Que a França não está imune ao pós-fascismo, que já está no poder em alguns países da Europa e no Brasil.   

“La possibilité du fascisme” (La Découverte, 2018), livro de Ugo Palheta, é uma leitura fundamental para refletir e preparar a batalha da nova eleição presidencial francesa de 2027, que pode levar a primeira mulher e a primeira representante da extrema-direita ao Palácio do Eliseu. Um verdadeiro pesadelo para um país que se pensa imune ao fascismo pela sua história.

Nas duas últimas eleições presidenciais francesas, em 2017 e em 2022, muitos eleitores votaram no segundo turno não necessariamente para eleger Emmanuel Macron mas para repelir a ameaça da extrema-direita representada por Marine Le Pen.  

Vale lembrar que, no Brasil, o PL de Bolsonaro passou este ano de 76 para 99 cadeiras, fazendo a maior bancada no Congresso. Um crescimento considerável e assustador.

Em 2018, jornal suíço previa o desastre

Grande parte da imprensa brasileira ainda parece não avaliar o risco que um novo governo do capitão representa para a democracia.

Em longa reportagem intitulada “A tentação autoritária”, no jornal online “Republik”, da Suíça, o jornalista Philipp Liechterbeck, escreveu em 2018:

“Se Bolsonaro ganhar a eleição, não será apenas o Brasil a viver um trauma. Sua vitória vai provocar um terremoto político internacional”.

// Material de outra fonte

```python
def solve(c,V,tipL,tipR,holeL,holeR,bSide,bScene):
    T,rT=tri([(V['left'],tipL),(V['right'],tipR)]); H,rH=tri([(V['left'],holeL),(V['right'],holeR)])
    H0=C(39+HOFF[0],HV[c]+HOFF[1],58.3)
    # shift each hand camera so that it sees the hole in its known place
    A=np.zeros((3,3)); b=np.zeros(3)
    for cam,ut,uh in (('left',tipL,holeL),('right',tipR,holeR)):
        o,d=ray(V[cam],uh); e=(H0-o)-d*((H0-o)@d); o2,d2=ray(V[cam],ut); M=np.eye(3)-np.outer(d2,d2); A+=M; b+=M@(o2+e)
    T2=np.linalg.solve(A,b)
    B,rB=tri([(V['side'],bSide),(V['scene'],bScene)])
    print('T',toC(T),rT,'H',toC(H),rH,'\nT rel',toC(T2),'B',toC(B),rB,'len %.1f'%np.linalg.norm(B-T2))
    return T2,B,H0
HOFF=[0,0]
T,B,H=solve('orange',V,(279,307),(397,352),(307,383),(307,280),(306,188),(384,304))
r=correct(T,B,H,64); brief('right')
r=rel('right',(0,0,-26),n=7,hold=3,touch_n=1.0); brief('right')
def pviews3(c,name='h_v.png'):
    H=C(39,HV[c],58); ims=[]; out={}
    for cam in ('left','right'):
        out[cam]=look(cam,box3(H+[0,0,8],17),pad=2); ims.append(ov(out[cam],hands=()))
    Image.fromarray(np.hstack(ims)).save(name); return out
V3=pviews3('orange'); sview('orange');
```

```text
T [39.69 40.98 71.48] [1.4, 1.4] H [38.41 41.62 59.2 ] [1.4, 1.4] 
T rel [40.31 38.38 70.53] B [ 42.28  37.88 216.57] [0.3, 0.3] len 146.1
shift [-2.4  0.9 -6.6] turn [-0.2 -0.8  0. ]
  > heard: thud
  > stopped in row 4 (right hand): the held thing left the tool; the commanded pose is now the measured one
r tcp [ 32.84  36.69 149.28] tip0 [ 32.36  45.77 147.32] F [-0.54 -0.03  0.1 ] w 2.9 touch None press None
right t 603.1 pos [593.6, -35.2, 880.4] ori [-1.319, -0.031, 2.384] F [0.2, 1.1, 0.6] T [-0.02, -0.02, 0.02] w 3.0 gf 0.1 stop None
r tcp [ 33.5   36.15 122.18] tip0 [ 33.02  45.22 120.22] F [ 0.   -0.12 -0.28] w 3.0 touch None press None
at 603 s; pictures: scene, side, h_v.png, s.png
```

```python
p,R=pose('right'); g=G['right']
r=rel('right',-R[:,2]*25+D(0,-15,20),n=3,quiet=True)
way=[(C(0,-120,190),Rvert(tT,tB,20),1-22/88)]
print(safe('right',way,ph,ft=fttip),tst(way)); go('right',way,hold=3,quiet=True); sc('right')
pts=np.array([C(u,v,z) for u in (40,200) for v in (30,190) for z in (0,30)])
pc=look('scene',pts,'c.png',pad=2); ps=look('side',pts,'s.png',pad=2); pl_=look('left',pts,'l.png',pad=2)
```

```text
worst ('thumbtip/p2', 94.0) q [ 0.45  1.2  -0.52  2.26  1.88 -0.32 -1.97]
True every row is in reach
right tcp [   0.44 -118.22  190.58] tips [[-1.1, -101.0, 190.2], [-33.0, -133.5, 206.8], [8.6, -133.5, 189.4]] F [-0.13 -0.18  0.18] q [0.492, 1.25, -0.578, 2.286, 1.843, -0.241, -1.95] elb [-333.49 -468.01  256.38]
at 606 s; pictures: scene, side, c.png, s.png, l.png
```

Na excelente reportagem, Liechterbeck explicava:

“Se Bolsonaro tornar-se presidente, o gigante sul-americano será dirigido por um aventureiro de extrema-direita que quer sair das Nações Unidas e considera Adolf Hitler um grande estrategista. Ele atiça o ódio aos negros, aos homossexuais, despreza as mulheres e os indígenas e incita à violência contra todos os que têm posições políticas diferentes das suas”.

Em 2018, o jornal suíço não era o único a se alarmar com a possibilidade de uma vitória do candidato neofascista ou pós-fascista, como preferem os italianos. Os jornais franceses também publicaram matérias sobre a extrema polarização que o Brasil vivia, que corria sérios riscos de ser governado por um admirador de Hitler e de Donald Trump.

Naquele ano de 2018, a imprensa brasileira parecia viver num mundo paralelo.

Combatia até mesmo a designação de candidato de « extrema-direita » para o capitão, que considerava de « direita ». Em qualquer democracia um político saudoso da ditadura e defensor da tortura seria considerado de extrema-direita.

Este ano, a declaração de apoio a Lula da terceira colocada, Simone Tabet, a do PDT de Ciro Gomes, além do apoio dos economistas neoliberais materializou a frente republicana que repudia o autoritarismo antidemocrático e o sistema militar instalado no poder no Brasil desde 2018.

Vivemos um momento histórico no qual somos chamados a optar entre um país armado e dividido pela pregação de ódio e um Brasil reconciliado com seu ideal de justiça social, de inclusão e fraternidade.

Com um governo que respeite a Constituição e a estrita separação dos poderes que ela prevê.